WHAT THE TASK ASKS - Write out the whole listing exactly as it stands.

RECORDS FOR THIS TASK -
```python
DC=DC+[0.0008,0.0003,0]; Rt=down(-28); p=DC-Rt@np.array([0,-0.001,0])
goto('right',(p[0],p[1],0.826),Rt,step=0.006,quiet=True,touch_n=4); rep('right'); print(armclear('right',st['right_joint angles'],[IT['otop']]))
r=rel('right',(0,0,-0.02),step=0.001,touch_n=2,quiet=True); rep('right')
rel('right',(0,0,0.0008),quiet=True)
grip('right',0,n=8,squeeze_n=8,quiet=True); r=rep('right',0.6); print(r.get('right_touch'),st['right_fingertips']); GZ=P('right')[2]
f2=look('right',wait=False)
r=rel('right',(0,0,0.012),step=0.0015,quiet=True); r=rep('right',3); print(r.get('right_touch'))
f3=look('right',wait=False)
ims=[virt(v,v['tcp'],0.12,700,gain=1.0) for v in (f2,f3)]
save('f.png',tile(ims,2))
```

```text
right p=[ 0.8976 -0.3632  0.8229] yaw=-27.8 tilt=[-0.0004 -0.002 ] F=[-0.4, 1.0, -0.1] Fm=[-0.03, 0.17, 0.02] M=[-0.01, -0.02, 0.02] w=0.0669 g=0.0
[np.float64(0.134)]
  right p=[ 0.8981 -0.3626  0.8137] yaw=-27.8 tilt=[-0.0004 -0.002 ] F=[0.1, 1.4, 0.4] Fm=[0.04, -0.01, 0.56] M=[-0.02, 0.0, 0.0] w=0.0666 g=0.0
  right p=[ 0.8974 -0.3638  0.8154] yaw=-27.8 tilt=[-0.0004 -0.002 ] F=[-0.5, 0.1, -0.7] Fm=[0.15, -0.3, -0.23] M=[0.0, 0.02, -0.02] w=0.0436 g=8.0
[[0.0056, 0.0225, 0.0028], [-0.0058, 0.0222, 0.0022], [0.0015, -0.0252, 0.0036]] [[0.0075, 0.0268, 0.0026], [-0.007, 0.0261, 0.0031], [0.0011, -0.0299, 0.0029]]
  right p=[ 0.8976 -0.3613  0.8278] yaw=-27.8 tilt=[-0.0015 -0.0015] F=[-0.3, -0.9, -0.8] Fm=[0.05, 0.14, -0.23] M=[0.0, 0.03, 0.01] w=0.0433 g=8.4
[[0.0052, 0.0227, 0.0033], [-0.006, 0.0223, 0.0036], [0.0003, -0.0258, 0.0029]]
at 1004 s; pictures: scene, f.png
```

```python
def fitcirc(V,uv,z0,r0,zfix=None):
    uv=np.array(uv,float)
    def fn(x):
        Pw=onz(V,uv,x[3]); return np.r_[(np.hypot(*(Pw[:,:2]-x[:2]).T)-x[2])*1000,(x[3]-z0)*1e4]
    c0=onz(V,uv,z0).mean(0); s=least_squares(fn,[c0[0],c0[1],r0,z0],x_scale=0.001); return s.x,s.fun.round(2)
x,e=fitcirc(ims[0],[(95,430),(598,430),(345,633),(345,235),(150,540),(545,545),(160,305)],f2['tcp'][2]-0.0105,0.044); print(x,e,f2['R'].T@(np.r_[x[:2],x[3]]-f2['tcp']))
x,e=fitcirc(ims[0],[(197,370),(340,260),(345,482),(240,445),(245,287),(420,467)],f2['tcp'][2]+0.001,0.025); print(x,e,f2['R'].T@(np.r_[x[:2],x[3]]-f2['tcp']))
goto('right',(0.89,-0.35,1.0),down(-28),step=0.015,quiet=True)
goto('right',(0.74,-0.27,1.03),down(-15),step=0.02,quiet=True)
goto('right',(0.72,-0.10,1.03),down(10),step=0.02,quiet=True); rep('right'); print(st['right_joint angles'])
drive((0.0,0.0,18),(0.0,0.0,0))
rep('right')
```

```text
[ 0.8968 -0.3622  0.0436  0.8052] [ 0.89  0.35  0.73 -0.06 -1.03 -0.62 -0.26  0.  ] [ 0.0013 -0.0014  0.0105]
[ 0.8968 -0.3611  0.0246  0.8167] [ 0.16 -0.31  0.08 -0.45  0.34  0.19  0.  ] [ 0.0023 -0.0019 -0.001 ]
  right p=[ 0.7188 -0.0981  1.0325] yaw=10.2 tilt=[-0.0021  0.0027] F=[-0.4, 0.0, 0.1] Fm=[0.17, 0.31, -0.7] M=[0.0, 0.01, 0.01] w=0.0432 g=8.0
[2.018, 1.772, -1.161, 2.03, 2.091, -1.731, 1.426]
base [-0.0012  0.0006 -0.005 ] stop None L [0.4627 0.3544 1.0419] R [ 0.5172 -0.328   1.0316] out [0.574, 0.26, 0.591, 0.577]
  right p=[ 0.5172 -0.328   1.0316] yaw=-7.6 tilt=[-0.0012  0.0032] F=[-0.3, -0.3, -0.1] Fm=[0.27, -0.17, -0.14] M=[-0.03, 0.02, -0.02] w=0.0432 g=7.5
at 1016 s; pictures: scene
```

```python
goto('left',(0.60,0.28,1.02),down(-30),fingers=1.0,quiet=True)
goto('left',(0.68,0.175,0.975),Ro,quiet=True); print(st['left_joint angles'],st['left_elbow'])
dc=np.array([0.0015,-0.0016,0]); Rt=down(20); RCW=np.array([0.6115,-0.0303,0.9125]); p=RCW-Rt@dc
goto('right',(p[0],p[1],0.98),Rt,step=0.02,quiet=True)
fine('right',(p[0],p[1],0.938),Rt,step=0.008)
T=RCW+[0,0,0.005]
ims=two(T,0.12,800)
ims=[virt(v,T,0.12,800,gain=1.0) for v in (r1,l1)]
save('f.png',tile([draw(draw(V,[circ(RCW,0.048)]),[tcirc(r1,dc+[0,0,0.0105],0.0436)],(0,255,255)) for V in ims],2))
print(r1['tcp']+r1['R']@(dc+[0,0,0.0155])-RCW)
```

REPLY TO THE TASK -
```python
DC=DC+[0.0008,0.0003,0]; Rt=down(-28); p=DC-Rt@np.array([0,-0.001,0])
goto('right',(p[0],p[1],0.826),Rt,step=0.006,quiet=True,touch_n=4); rep('right'); print(armclear('right',st['right_joint angles'],[IT['otop']]))
r=rel('right',(0,0,-0.02),step=0.001,touch_n=2,quiet=True); rep('right')
rel('right',(0,0,0.0008),quiet=True)
grip('right',0,n=8,squeeze_n=8,quiet=True); r=rep('right',0.6); print(r.get('right_touch'),st['right_fingertips']); GZ=P('right')[2]
f2=look('right',wait=False)
r=rel('right',(0,0,0.012),step=0.0015,quiet=True); r=rep('right',3); print(r.get('right_touch'))
f3=look('right',wait=False)
ims=[virt(v,v['tcp'],0.12,700,gain=1.0) for v in (f2,f3)]
save('f.png',tile(ims,2))
```

```text
right p=[ 0.8976 -0.3632  0.8229] yaw=-27.8 tilt=[-0.0004 -0.002 ] F=[-0.4, 1.0, -0.1] Fm=[-0.03, 0.17, 0.02] M=[-0.01, -0.02, 0.02] w=0.0669 g=0.0
[np.float64(0.134)]
  right p=[ 0.8981 -0.3626  0.8137] yaw=-27.8 tilt=[-0.0004 -0.002 ] F=[0.1, 1.4, 0.4] Fm=[0.04, -0.01, 0.56] M=[-0.02, 0.0, 0.0] w=0.0666 g=0.0
  right p=[ 0.8974 -0.3638  0.8154] yaw=-27.8 tilt=[-0.0004 -0.002 ] F=[-0.5, 0.1, -0.7] Fm=[0.15, -0.3, -0.23] M=[0.0, 0.02, -0.02] w=0.0436 g=8.0
[[0.0056, 0.0225, 0.0028], [-0.0058, 0.0222, 0.0022], [0.0015, -0.0252, 0.0036]] [[0.0075, 0.0268, 0.0026], [-0.007, 0.0261, 0.0031], [0.0011, -0.0299, 0.0029]]
  right p=[ 0.8976 -0.3613  0.8278] yaw=-27.8 tilt=[-0.0015 -0.0015] F=[-0.3, -0.9, -0.8] Fm=[0.05, 0.14, -0.23] M=[0.0, 0.03, 0.01] w=0.0433 g=8.4
[[0.0052, 0.0227, 0.0033], [-0.006, 0.0223, 0.0036], [0.0003, -0.0258, 0.0029]]
at 1004 s; pictures: scene, f.png
```

```python
def fitcirc(V,uv,z0,r0,zfix=None):
    uv=np.array(uv,float)
    def fn(x):
        Pw=onz(V,uv,x[3]); return np.r_[(np.hypot(*(Pw[:,:2]-x[:2]).T)-x[2])*1000,(x[3]-z0)*1e4]
    c0=onz(V,uv,z0).mean(0); s=least_squares(fn,[c0[0],c0[1],r0,z0],x_scale=0.001); return s.x,s.fun.round(2)
x,e=fitcirc(ims[0],[(95,430),(598,430),(345,633),(345,235),(150,540),(545,545),(160,305)],f2['tcp'][2]-0.0105,0.044); print(x,e,f2['R'].T@(np.r_[x[:2],x[3]]-f2['tcp']))
x,e=fitcirc(ims[0],[(197,370),(340,260),(345,482),(240,445),(245,287),(420,467)],f2['tcp'][2]+0.001,0.025); print(x,e,f2['R'].T@(np.r_[x[:2],x[3]]-f2['tcp']))
goto('right',(0.89,-0.35,1.0),down(-28),step=0.015,quiet=True)
goto('right',(0.74,-0.27,1.03),down(-15),step=0.02,quiet=True)
goto('right',(0.72,-0.10,1.03),down(10),step=0.02,quiet=True); rep('right'); print(st['right_joint angles'])
drive((0.0,0.0,18),(0.0,0.0,0))
rep('right')
```

```text
[ 0.8968 -0.3622  0.0436  0.8052] [ 0.89  0.35  0.73 -0.06 -1.03 -0.62 -0.26  0.  ] [ 0.0013 -0.0014  0.0105]
[ 0.8968 -0.3611  0.0246  0.8167] [ 0.16 -0.31  0.08 -0.45  0.34  0.19  0.  ] [ 0.0023 -0.0019 -0.001 ]
  right p=[ 0.7188 -0.0981  1.0325] yaw=10.2 tilt=[-0.0021  0.0027] F=[-0.4, 0.0, 0.1] Fm=[0.17, 0.31, -0.7] M=[0.0, 0.01, 0.01] w=0.0432 g=8.0
[2.018, 1.772, -1.161, 2.03, 2.091, -1.731, 1.426]
base [-0.0012  0.0006 -0.005 ] stop None L [0.4627 0.3544 1.0419] R [ 0.5172 -0.328   1.0316] out [0.574, 0.26, 0.591, 0.577]
  right p=[ 0.5172 -0.328   1.0316] yaw=-7.6 tilt=[-0.0012  0.0032] F=[-0.3, -0.3, -0.1] Fm=[0.27, -0.17, -0.14] M=[-0.03, 0.02, -0.02] w=0.0432 g=7.5
at 1016 s; pictures: scene
```

```python
goto('left',(0.60,0.28,1.02),down(-30),fingers=1.0,quiet=True)
goto('left',(0.68,0.175,0.975),Ro,quiet=True); print(st['left_joint angles'],st['left_elbow'])
dc=np.array([0.0015,-0.0016,0]); Rt=down(20); RCW=np.array([0.6115,-0.0303,0.9125]); p=RCW-Rt@dc
goto('right',(p[0],p[1],0.98),Rt,step=0.02,quiet=True)
fine('right',(p[0],p[1],0.938),Rt,step=0.008)
T=RCW+[0,0,0.005]
ims=two(T,0.12,800)
ims=[virt(v,T,0.12,800,gain=1.0) for v in (r1,l1)]
save('f.png',tile([draw(draw(V,[circ(RCW,0.048)]),[tcirc(r1,dc+[0,0,0.0105],0.0436)],(0,255,255)) for V in ims],2))
print(r1['tcp']+r1['R']@(dc+[0,0,0.0155])-RCW)
```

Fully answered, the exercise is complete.